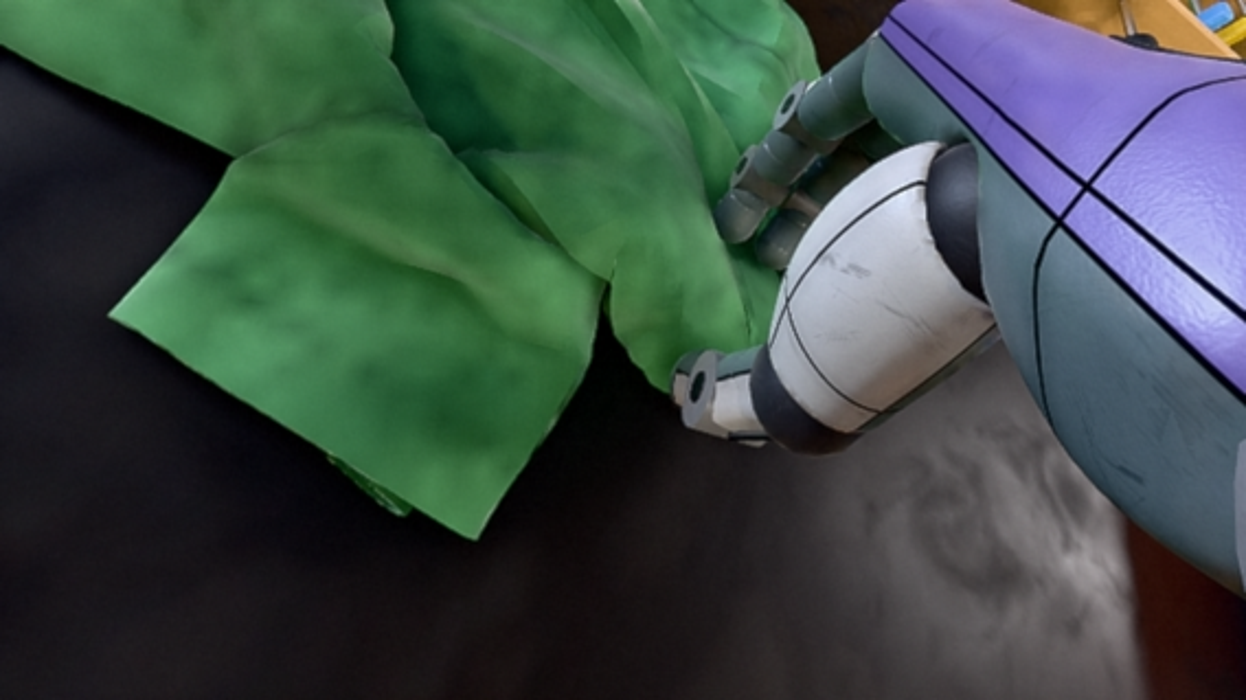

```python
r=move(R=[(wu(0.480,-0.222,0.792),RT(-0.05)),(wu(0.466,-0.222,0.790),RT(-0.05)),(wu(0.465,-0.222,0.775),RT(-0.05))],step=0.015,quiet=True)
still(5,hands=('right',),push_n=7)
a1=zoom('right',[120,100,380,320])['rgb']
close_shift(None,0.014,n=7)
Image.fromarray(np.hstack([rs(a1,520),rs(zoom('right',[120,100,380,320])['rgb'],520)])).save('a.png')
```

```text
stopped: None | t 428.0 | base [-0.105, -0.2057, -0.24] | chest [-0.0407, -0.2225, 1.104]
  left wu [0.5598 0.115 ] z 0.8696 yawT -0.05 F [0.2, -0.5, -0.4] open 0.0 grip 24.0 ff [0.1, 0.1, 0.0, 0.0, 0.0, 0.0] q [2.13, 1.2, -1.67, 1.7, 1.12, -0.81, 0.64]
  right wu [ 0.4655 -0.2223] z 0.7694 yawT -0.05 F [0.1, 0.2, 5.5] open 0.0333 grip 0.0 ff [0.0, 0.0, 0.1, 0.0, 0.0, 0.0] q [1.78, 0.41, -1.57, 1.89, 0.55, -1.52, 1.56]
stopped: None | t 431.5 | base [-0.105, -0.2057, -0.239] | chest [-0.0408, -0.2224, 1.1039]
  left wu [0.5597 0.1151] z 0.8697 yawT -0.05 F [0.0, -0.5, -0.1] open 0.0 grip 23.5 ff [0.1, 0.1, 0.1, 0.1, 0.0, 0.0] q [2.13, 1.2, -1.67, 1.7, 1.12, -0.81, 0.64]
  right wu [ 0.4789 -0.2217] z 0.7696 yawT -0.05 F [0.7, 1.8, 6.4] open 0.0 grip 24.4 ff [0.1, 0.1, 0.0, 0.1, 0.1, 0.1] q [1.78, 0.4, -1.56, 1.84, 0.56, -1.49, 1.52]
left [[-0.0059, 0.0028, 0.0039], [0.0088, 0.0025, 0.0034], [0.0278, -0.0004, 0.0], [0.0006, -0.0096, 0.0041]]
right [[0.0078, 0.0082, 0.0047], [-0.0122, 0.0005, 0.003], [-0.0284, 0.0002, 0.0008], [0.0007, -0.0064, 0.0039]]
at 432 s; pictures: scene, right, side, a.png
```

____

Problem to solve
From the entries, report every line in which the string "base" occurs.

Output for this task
stopped: None | t 428.0 | base [-0.105, -0.2057, -0.24] | chest [-0.0407, -0.2225, 1.104]
stopped: None | t 431.5 | base [-0.105, -0.2057, -0.239] | chest [-0.0408, -0.2224, 1.1039]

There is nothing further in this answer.